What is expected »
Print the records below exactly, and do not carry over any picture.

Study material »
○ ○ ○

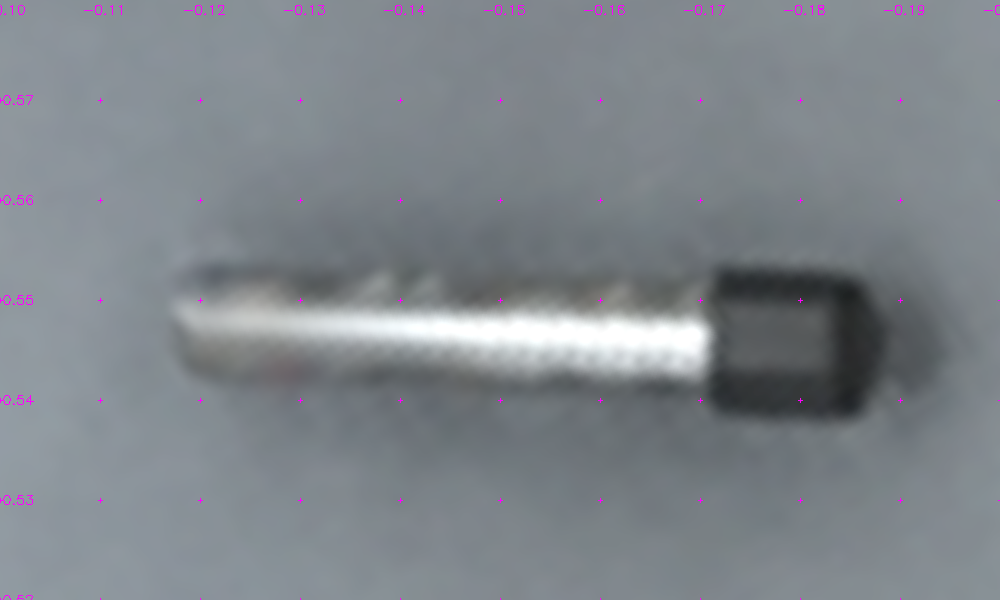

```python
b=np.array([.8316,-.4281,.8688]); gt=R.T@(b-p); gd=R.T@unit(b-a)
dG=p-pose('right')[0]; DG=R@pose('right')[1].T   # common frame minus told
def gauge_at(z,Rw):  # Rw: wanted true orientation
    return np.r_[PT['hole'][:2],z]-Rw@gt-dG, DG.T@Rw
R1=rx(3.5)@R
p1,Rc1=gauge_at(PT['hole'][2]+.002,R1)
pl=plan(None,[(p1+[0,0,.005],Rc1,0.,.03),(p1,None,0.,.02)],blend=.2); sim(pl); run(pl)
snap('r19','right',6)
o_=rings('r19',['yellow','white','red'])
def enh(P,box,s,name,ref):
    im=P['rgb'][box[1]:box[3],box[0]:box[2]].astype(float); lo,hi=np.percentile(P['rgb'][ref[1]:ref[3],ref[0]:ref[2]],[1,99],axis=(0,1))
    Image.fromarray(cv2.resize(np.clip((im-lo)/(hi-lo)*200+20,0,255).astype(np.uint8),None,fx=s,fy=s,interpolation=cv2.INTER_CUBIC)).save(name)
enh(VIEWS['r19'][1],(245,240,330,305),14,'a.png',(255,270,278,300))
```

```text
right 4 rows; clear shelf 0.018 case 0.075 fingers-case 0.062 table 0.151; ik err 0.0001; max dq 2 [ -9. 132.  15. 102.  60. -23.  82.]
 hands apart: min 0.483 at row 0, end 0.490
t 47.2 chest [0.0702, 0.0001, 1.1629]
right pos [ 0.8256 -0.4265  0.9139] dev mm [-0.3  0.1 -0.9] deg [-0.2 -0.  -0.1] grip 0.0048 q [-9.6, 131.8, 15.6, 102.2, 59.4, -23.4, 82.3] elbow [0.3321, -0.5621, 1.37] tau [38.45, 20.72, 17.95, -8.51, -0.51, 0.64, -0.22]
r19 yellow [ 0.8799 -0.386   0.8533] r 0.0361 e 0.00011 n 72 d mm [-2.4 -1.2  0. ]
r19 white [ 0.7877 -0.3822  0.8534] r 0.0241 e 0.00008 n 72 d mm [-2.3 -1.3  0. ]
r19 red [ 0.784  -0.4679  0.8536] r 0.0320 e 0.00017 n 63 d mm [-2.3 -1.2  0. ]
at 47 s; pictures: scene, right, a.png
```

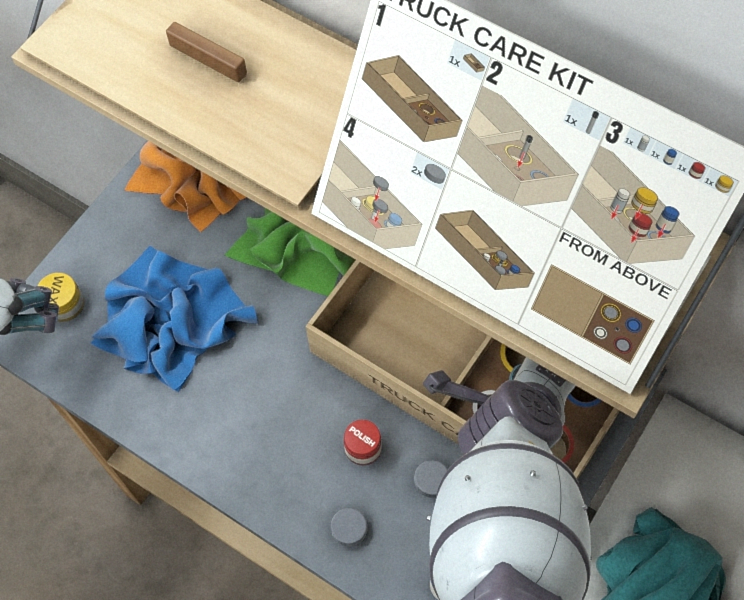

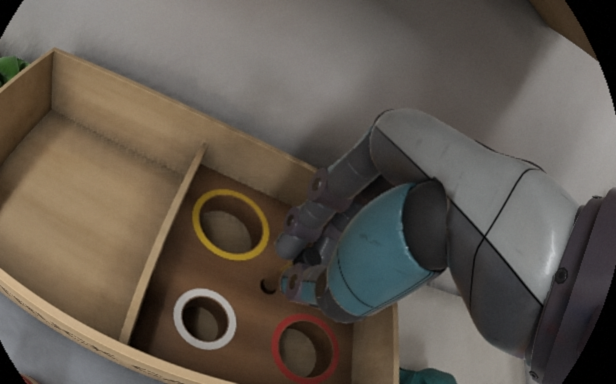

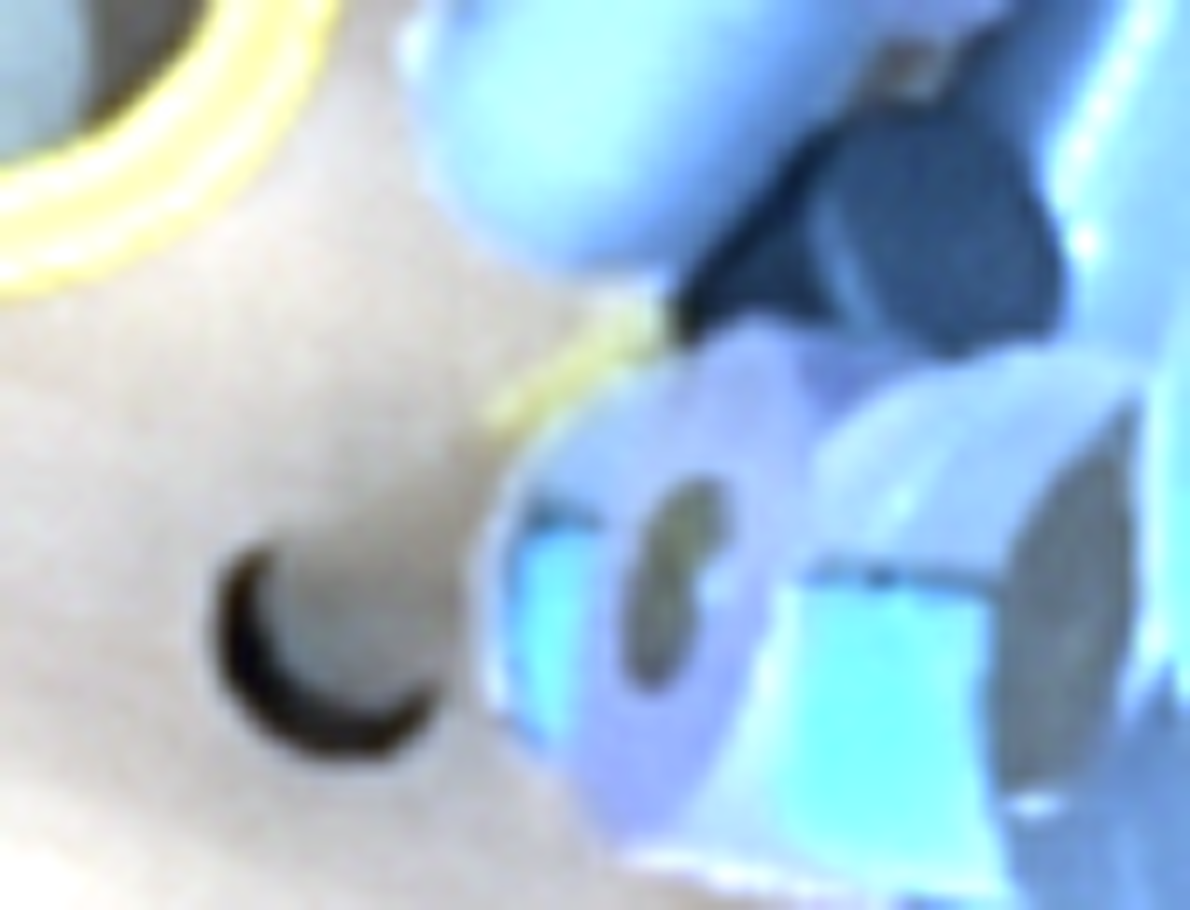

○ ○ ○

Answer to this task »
```python
b=np.array([.8316,-.4281,.8688]); gt=R.T@(b-p); gd=R.T@unit(b-a)
dG=p-pose('right')[0]; DG=R@pose('right')[1].T   # common frame minus told
def gauge_at(z,Rw):  # Rw: wanted true orientation
    return np.r_[PT['hole'][:2],z]-Rw@gt-dG, DG.T@Rw
R1=rx(3.5)@R
p1,Rc1=gauge_at(PT['hole'][2]+.002,R1)
pl=plan(None,[(p1+[0,0,.005],Rc1,0.,.03),(p1,None,0.,.02)],blend=.2); sim(pl); run(pl)
snap('r19','right',6)
o_=rings('r19',['yellow','white','red'])
def enh(P,box,s,name,ref):
    im=P['rgb'][box[1]:box[3],box[0]:box[2]].astype(float); lo,hi=np.percentile(P['rgb'][ref[1]:ref[3],ref[0]:ref[2]],[1,99],axis=(0,1))
    Image.fromarray(cv2.resize(np.clip((im-lo)/(hi-lo)*200+20,0,255).astype(np.uint8),None,fx=s,fy=s,interpolation=cv2.INTER_CUBIC)).save(name)
enh(VIEWS['r19'][1],(245,240,330,305),14,'a.png',(255,270,278,300))
```

```text
right 4 rows; clear shelf 0.018 case 0.075 fingers-case 0.062 table 0.151; ik err 0.0001; max dq 2 [ -9. 132.  15. 102.  60. -23.  82.]
 hands apart: min 0.483 at row 0, end 0.490
t 47.2 chest [0.0702, 0.0001, 1.1629]
right pos [ 0.8256 -0.4265  0.9139] dev mm [-0.3  0.1 -0.9] deg [-0.2 -0.  -0.1] grip 0.0048 q [-9.6, 131.8, 15.6, 102.2, 59.4, -23.4, 82.3] elbow [0.3321, -0.5621, 1.37] tau [38.45, 20.72, 17.95, -8.51, -0.51, 0.64, -0.22]
r19 yellow [ 0.8799 -0.386   0.8533] r 0.0361 e 0.00011 n 72 d mm [-2.4 -1.2  0. ]
r19 white [ 0.7877 -0.3822  0.8534] r 0.0241 e 0.00008 n 72 d mm [-2.3 -1.3  0. ]
r19 red [ 0.784  -0.4679  0.8536] r 0.0320 e 0.00017 n 63 d mm [-2.3 -1.2  0. ]
at 47 s; pictures: scene, right, a.png
```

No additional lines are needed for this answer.